The Paris Court of Appeals has decided in favour of transferring Kabuga to Arusha for trial over his role in the 1994 Rwandan genocide.

He will be handed over to the Mechanism, a UN body responsible for trying Rwandans indicted by the International Criminal Tribunal for Rwanda (ICTR) in the Rwandan civil war.

The Court’s President, Judge Pascale Belin, ruled that even in Tanzania, Kabuga could get medical services he is now enjoying in France.

His lawyer, Laurent Bayon, had told the Court that Kabuga was ill and sees a doctor almost each day and that the eight hours flight to Tanzania may jeopardise his health as well as search for truth about his involvement in the genocide. He is currently on a wheel chair.

“There is no evidence that Félicien Kabuga’s condition is incompatible with his detention or transfer. No objective reason to doubt that the Mechanism is able to provide Félicien Kabuga with the same medical guarantees (in Tanzania) as those currently offered in France,” said the judge.

Kabuga had expressed his preference for trial in France. His attorneys made the claim that their client’s ill health and advanced age would have prohibited his being moved to another country.

Kabuga was arrested on May 16 in Asnieres-sur-Seine in the Hautes-de-Seine department outside of Paris.

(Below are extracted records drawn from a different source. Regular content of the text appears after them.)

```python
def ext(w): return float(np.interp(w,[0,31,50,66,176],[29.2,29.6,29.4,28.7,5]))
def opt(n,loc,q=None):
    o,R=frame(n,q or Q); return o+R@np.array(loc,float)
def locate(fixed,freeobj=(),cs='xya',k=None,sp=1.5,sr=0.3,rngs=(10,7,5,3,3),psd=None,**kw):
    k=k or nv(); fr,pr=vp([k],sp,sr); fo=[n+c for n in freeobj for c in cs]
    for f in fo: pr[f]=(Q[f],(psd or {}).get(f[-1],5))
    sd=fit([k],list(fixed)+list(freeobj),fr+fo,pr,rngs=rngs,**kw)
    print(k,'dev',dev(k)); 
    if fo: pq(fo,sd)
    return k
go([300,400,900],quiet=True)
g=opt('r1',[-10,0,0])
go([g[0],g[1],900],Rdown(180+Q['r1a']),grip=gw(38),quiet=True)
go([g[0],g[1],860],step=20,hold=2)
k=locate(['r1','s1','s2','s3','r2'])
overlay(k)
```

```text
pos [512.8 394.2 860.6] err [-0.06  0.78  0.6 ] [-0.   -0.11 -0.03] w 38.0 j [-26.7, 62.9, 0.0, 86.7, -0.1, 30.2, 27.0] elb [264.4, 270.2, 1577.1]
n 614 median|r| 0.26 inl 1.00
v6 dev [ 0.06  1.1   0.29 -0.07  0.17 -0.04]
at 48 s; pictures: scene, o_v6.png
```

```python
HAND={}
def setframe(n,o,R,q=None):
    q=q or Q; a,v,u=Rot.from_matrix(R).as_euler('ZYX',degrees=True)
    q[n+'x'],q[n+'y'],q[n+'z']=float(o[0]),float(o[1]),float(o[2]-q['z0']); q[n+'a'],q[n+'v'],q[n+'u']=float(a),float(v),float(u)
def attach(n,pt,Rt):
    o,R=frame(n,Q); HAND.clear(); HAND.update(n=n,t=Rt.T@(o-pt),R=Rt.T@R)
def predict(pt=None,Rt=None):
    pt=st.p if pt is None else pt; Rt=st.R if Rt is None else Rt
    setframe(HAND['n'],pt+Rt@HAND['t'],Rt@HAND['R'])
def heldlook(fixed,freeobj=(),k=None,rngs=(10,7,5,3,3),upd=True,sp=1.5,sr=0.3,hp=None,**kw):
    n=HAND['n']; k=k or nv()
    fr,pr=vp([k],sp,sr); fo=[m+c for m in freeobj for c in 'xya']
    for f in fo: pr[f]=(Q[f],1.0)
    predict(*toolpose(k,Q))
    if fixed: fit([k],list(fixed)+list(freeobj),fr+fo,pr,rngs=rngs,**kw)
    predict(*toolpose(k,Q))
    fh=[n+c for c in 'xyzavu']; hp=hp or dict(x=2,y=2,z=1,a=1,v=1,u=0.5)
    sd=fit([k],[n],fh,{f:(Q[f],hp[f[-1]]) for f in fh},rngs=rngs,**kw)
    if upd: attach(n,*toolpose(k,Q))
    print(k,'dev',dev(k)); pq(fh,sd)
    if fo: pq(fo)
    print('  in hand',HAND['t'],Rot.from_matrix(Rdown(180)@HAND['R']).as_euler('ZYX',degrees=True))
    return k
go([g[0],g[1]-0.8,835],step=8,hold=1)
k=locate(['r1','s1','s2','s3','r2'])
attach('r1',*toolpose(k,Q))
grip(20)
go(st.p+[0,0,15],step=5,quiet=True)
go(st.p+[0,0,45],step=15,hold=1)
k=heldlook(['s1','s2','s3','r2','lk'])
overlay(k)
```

A fugitive on the run for 26 years who had adopted a false identity, the 84-year-old is known as the financier of the Rwandan genocide.

An arrest warrant had been issued in his name by the Mechanism with a $5 million reward.

While the road to a possible trial is still long for him, the Paris Court of Appeal that was responsible for ruling on the validity of the arrest warrant, ordered the transfer of Kabuga to the Mechanism that has an office in Arusha and another in The Hague, the Netherlands on 3 June.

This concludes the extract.